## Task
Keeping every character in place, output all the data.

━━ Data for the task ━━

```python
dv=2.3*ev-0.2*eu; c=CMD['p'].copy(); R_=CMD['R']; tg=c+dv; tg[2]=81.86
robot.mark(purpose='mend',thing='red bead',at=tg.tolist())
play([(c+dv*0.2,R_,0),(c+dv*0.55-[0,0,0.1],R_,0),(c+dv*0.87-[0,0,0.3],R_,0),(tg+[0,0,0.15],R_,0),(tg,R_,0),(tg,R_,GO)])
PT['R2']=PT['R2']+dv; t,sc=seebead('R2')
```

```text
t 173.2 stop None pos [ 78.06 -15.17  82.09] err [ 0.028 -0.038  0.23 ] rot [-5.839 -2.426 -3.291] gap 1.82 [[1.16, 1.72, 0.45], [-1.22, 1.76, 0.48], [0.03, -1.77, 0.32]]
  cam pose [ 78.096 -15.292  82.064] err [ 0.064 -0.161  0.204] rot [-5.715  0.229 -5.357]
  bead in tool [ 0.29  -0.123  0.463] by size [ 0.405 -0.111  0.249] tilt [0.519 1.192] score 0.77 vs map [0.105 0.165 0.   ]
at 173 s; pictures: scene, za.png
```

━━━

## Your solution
```python
dv=2.3*ev-0.2*eu; c=CMD['p'].copy(); R_=CMD['R']; tg=c+dv; tg[2]=81.86
robot.mark(purpose='mend',thing='red bead',at=tg.tolist())
play([(c+dv*0.2,R_,0),(c+dv*0.55-[0,0,0.1],R_,0),(c+dv*0.87-[0,0,0.3],R_,0),(tg+[0,0,0.15],R_,0),(tg,R_,0),(tg,R_,GO)])
PT['R2']=PT['R2']+dv; t,sc=seebead('R2')
```

```text
t 173.2 stop None pos [ 78.06 -15.17  82.09] err [ 0.028 -0.038  0.23 ] rot [-5.839 -2.426 -3.291] gap 1.82 [[1.16, 1.72, 0.45], [-1.22, 1.76, 0.48], [0.03, -1.77, 0.32]]
  cam pose [ 78.096 -15.292  82.064] err [ 0.064 -0.161  0.204] rot [-5.715  0.229 -5.357]
  bead in tool [ 0.29  -0.123  0.463] by size [ 0.405 -0.111  0.249] tilt [0.519 1.192] score 0.77 vs map [0.105 0.165 0.   ]
at 173 s; pictures: scene, za.png
```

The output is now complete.